The results will be displayed as forest plots. To manage potential sources of heterogeneity, subgroup analysis will be planned considering:
- Start of the intervention (before/after delivery)
- Number of sessions (<15 sessions/ ≥15 sessions)
- Delivery mode (face to face/ internet based/ telephone base)
- Providers (peers or non-health workers/ trained health workers/ experienced mental health providers)
- Different interventions (psychosocial/psychological/ psychoeducational)
Sensitivity analysis will be performed excluding studies with high risk of bias, anti-depressive medication studies and outliers. We will consider high risk of bias articles, those ones that has two high risk of bias or more, or one high risk of bias plus one or more concerned risk of bias. We will consider outliers, those ones where confidence interval does not overlap the other ones.

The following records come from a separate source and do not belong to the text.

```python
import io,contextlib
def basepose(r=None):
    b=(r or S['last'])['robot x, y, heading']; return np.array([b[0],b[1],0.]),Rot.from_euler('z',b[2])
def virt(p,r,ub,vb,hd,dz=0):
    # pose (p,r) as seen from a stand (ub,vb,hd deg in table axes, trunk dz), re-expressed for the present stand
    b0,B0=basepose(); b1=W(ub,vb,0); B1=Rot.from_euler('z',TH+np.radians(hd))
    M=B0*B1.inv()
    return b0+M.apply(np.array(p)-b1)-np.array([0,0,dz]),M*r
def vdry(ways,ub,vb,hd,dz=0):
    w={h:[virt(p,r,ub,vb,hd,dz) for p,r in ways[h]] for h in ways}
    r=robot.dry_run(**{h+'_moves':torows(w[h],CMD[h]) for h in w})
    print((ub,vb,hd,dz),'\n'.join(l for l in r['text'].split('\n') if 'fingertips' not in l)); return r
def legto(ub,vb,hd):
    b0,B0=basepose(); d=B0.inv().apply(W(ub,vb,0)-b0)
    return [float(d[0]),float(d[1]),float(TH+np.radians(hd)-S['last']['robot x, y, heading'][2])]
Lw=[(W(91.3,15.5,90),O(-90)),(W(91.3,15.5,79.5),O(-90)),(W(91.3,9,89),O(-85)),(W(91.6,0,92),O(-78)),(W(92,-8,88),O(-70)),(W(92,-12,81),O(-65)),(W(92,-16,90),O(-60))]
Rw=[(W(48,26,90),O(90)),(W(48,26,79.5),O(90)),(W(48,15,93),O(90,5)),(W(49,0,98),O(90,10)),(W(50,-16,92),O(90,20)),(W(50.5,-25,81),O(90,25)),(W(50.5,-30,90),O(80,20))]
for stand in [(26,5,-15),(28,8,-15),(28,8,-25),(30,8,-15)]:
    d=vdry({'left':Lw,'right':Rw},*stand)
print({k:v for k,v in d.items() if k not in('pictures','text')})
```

Where statistical pooling is not possible due to clinical, methodological, or statistical heterogeneity, the findings will be presented in narrative form including tables and figures to support the data presentation where appropriate.
Certainty assessment
The overall certainty is going to be assessed with The Grading of Recommendations, Assessment, Development and Evaluation (GRADE) approach for grading the certainty of evidence [26] and a summary of findings will be created using GRADEPro GDT [27]. The Summary of findings will present the following information where appropriate: absolute risks for the treatment for the treatment and control, estimates of relative risk, and a ranking of the quality of the evidence based on the risk of bias, directness, heterogeneity, precision, and risk of publication bias of the review results.
Ethics and dissemination: The ethical assessment is not required.
PROSPERO registration number: (CRD42023453042).